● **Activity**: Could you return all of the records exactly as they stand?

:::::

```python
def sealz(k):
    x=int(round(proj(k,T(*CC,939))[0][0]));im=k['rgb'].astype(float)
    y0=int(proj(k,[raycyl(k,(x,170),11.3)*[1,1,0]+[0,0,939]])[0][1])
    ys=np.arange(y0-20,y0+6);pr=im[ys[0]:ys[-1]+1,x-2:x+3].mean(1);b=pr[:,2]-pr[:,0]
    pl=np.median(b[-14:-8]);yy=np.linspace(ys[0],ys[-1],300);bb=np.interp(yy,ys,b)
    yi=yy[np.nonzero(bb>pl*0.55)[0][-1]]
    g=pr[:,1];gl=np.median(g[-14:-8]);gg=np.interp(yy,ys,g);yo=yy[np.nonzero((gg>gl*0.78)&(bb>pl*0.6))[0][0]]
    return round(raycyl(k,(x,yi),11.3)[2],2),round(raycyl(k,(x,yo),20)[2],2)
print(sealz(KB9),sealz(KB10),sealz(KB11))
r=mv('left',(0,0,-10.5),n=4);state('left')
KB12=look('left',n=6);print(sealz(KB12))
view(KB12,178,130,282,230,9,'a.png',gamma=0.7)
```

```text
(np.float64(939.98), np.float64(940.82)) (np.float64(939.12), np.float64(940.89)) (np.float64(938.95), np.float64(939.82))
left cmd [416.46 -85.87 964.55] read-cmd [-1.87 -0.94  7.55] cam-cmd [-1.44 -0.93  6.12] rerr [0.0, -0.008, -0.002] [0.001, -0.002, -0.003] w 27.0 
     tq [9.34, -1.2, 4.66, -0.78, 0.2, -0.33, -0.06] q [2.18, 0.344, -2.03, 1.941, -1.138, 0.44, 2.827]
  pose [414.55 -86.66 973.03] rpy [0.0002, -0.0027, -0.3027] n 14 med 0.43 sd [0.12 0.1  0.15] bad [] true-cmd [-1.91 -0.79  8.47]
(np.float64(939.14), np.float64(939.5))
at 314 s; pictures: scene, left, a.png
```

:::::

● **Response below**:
```python
def sealz(k):
    x=int(round(proj(k,T(*CC,939))[0][0]));im=k['rgb'].astype(float)
    y0=int(proj(k,[raycyl(k,(x,170),11.3)*[1,1,0]+[0,0,939]])[0][1])
    ys=np.arange(y0-20,y0+6);pr=im[ys[0]:ys[-1]+1,x-2:x+3].mean(1);b=pr[:,2]-pr[:,0]
    pl=np.median(b[-14:-8]);yy=np.linspace(ys[0],ys[-1],300);bb=np.interp(yy,ys,b)
    yi=yy[np.nonzero(bb>pl*0.55)[0][-1]]
    g=pr[:,1];gl=np.median(g[-14:-8]);gg=np.interp(yy,ys,g);yo=yy[np.nonzero((gg>gl*0.78)&(bb>pl*0.6))[0][0]]
    return round(raycyl(k,(x,yi),11.3)[2],2),round(raycyl(k,(x,yo),20)[2],2)
print(sealz(KB9),sealz(KB10),sealz(KB11))
r=mv('left',(0,0,-10.5),n=4);state('left')
KB12=look('left',n=6);print(sealz(KB12))
view(KB12,178,130,282,230,9,'a.png',gamma=0.7)
```

```text
(np.float64(939.98), np.float64(940.82)) (np.float64(939.12), np.float64(940.89)) (np.float64(938.95), np.float64(939.82))
left cmd [416.46 -85.87 964.55] read-cmd [-1.87 -0.94  7.55] cam-cmd [-1.44 -0.93  6.12] rerr [0.0, -0.008, -0.002] [0.001, -0.002, -0.003] w 27.0 
     tq [9.34, -1.2, 4.66, -0.78, 0.2, -0.33, -0.06] q [2.18, 0.344, -2.03, 1.941, -1.138, 0.44, 2.827]
  pose [414.55 -86.66 973.03] rpy [0.0002, -0.0027, -0.3027] n 14 med 0.43 sd [0.12 0.1  0.15] bad [] true-cmd [-1.91 -0.79  8.47]
(np.float64(939.14), np.float64(939.5))
at 314 s; pictures: scene, left, a.png
```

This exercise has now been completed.